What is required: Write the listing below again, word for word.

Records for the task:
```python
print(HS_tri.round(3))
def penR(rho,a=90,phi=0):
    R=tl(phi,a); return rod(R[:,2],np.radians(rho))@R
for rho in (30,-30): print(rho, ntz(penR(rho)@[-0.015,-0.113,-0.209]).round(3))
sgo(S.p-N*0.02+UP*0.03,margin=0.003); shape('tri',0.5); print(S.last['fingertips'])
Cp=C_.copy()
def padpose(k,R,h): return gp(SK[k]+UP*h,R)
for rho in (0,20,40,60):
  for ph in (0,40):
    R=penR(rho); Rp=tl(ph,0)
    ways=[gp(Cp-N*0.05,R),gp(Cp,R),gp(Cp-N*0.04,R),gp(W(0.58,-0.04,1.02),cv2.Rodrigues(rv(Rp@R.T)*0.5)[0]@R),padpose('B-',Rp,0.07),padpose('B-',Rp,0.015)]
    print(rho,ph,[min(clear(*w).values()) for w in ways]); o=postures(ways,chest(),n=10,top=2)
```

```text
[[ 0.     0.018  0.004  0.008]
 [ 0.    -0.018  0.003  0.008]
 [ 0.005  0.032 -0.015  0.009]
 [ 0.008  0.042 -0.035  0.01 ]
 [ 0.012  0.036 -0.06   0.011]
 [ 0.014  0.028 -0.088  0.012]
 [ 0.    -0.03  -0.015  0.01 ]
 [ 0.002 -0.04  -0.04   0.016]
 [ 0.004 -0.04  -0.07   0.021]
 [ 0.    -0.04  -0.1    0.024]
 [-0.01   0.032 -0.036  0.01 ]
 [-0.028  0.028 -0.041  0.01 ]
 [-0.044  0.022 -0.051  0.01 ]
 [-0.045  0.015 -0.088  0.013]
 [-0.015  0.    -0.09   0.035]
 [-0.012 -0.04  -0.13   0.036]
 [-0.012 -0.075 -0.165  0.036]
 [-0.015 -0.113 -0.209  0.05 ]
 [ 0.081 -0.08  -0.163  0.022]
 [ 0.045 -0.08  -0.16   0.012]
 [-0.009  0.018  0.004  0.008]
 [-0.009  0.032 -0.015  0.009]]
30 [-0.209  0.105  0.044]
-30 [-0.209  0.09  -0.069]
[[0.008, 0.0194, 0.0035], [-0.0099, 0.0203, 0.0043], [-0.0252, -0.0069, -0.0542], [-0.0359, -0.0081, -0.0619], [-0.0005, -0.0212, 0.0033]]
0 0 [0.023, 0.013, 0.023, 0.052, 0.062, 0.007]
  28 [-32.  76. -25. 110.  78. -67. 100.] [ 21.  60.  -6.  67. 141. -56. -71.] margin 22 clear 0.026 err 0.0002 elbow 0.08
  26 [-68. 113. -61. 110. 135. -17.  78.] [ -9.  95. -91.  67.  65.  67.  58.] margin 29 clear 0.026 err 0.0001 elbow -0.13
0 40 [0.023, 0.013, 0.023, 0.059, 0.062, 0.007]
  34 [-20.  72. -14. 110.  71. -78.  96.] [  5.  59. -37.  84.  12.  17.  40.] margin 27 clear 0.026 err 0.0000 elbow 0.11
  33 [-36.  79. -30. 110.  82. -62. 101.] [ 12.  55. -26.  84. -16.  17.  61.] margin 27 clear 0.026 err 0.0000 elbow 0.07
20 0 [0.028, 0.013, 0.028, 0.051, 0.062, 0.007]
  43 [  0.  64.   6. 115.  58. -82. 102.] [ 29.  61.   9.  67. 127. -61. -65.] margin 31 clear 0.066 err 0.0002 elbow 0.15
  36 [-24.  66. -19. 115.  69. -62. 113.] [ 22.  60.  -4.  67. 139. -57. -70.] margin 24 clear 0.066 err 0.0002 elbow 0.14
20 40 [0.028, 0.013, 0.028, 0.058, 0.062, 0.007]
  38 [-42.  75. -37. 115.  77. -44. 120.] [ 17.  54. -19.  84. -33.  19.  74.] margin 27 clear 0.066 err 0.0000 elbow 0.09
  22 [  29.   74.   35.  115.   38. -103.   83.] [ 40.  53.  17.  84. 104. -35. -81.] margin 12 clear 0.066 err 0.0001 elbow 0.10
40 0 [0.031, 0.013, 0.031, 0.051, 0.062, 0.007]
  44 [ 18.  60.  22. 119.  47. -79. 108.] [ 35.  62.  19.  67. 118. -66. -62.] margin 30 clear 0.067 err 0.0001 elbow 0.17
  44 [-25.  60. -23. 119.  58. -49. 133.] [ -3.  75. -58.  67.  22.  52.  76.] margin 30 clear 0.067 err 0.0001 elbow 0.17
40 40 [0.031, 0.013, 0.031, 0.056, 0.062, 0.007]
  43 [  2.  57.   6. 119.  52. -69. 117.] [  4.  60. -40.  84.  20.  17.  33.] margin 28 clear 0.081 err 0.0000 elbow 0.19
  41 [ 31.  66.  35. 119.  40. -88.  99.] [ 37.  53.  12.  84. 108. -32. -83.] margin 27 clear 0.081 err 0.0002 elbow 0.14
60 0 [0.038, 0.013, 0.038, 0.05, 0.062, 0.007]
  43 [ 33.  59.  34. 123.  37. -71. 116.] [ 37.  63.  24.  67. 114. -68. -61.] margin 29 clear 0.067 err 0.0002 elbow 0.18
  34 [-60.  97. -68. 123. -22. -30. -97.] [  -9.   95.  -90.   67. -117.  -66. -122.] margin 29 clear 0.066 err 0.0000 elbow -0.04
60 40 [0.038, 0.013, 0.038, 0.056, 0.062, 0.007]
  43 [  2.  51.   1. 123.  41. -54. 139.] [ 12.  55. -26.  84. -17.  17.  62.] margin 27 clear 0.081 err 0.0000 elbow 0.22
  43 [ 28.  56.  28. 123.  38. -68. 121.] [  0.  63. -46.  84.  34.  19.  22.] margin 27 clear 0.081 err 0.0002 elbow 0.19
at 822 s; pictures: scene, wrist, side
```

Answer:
```python
print(HS_tri.round(3))
def penR(rho,a=90,phi=0):
    R=tl(phi,a); return rod(R[:,2],np.radians(rho))@R
for rho in (30,-30): print(rho, ntz(penR(rho)@[-0.015,-0.113,-0.209]).round(3))
sgo(S.p-N*0.02+UP*0.03,margin=0.003); shape('tri',0.5); print(S.last['fingertips'])
Cp=C_.copy()
def padpose(k,R,h): return gp(SK[k]+UP*h,R)
for rho in (0,20,40,60):
  for ph in (0,40):
    R=penR(rho); Rp=tl(ph,0)
    ways=[gp(Cp-N*0.05,R),gp(Cp,R),gp(Cp-N*0.04,R),gp(W(0.58,-0.04,1.02),cv2.Rodrigues(rv(Rp@R.T)*0.5)[0]@R),padpose('B-',Rp,0.07),padpose('B-',Rp,0.015)]
    print(rho,ph,[min(clear(*w).values()) for w in ways]); o=postures(ways,chest(),n=10,top=2)
```

```text
[[ 0.     0.018  0.004  0.008]
 [ 0.    -0.018  0.003  0.008]
 [ 0.005  0.032 -0.015  0.009]
 [ 0.008  0.042 -0.035  0.01 ]
 [ 0.012  0.036 -0.06   0.011]
 [ 0.014  0.028 -0.088  0.012]
 [ 0.    -0.03  -0.015  0.01 ]
 [ 0.002 -0.04  -0.04   0.016]
 [ 0.004 -0.04  -0.07   0.021]
 [ 0.    -0.04  -0.1    0.024]
 [-0.01   0.032 -0.036  0.01 ]
 [-0.028  0.028 -0.041  0.01 ]
 [-0.044  0.022 -0.051  0.01 ]
 [-0.045  0.015 -0.088  0.013]
 [-0.015  0.    -0.09   0.035]
 [-0.012 -0.04  -0.13   0.036]
 [-0.012 -0.075 -0.165  0.036]
 [-0.015 -0.113 -0.209  0.05 ]
 [ 0.081 -0.08  -0.163  0.022]
 [ 0.045 -0.08  -0.16   0.012]
 [-0.009  0.018  0.004  0.008]
 [-0.009  0.032 -0.015  0.009]]
30 [-0.209  0.105  0.044]
-30 [-0.209  0.09  -0.069]
[[0.008, 0.0194, 0.0035], [-0.0099, 0.0203, 0.0043], [-0.0252, -0.0069, -0.0542], [-0.0359, -0.0081, -0.0619], [-0.0005, -0.0212, 0.0033]]
0 0 [0.023, 0.013, 0.023, 0.052, 0.062, 0.007]
  28 [-32.  76. -25. 110.  78. -67. 100.] [ 21.  60.  -6.  67. 141. -56. -71.] margin 22 clear 0.026 err 0.0002 elbow 0.08
  26 [-68. 113. -61. 110. 135. -17.  78.] [ -9.  95. -91.  67.  65.  67.  58.] margin 29 clear 0.026 err 0.0001 elbow -0.13
0 40 [0.023, 0.013, 0.023, 0.059, 0.062, 0.007]
  34 [-20.  72. -14. 110.  71. -78.  96.] [  5.  59. -37.  84.  12.  17.  40.] margin 27 clear 0.026 err 0.0000 elbow 0.11
  33 [-36.  79. -30. 110.  82. -62. 101.] [ 12.  55. -26.  84. -16.  17.  61.] margin 27 clear 0.026 err 0.0000 elbow 0.07
20 0 [0.028, 0.013, 0.028, 0.051, 0.062, 0.007]
  43 [  0.  64.   6. 115.  58. -82. 102.] [ 29.  61.   9.  67. 127. -61. -65.] margin 31 clear 0.066 err 0.0002 elbow 0.15
  36 [-24.  66. -19. 115.  69. -62. 113.] [ 22.  60.  -4.  67. 139. -57. -70.] margin 24 clear 0.066 err 0.0002 elbow 0.14
20 40 [0.028, 0.013, 0.028, 0.058, 0.062, 0.007]
  38 [-42.  75. -37. 115.  77. -44. 120.] [ 17.  54. -19.  84. -33.  19.  74.] margin 27 clear 0.066 err 0.0000 elbow 0.09
  22 [  29.   74.   35.  115.   38. -103.   83.] [ 40.  53.  17.  84. 104. -35. -81.] margin 12 clear 0.066 err 0.0001 elbow 0.10
40 0 [0.031, 0.013, 0.031, 0.051, 0.062, 0.007]
  44 [ 18.  60.  22. 119.  47. -79. 108.] [ 35.  62.  19.  67. 118. -66. -62.] margin 30 clear 0.067 err 0.0001 elbow 0.17
  44 [-25.  60. -23. 119.  58. -49. 133.] [ -3.  75. -58.  67.  22.  52.  76.] margin 30 clear 0.067 err 0.0001 elbow 0.17
40 40 [0.031, 0.013, 0.031, 0.056, 0.062, 0.007]
  43 [  2.  57.   6. 119.  52. -69. 117.] [  4.  60. -40.  84.  20.  17.  33.] margin 28 clear 0.081 err 0.0000 elbow 0.19
  41 [ 31.  66.  35. 119.  40. -88.  99.] [ 37.  53.  12.  84. 108. -32. -83.] margin 27 clear 0.081 err 0.0002 elbow 0.14
60 0 [0.038, 0.013, 0.038, 0.05, 0.062, 0.007]
  43 [ 33.  59.  34. 123.  37. -71. 116.] [ 37.  63.  24.  67. 114. -68. -61.] margin 29 clear 0.067 err 0.0002 elbow 0.18
  34 [-60.  97. -68. 123. -22. -30. -97.] [  -9.   95.  -90.   67. -117.  -66. -122.] margin 29 clear 0.066 err 0.0000 elbow -0.04
60 40 [0.038, 0.013, 0.038, 0.056, 0.062, 0.007]
  43 [  2.  51.   1. 123.  41. -54. 139.] [ 12.  55. -26.  84. -17.  17.  62.] margin 27 clear 0.081 err 0.0000 elbow 0.22
  43 [ 28.  56.  28. 123.  38. -68. 121.] [  0.  63. -46.  84.  34.  19.  22.] margin 27 clear 0.081 err 0.0002 elbow 0.19
at 822 s; pictures: scene, wrist, side
```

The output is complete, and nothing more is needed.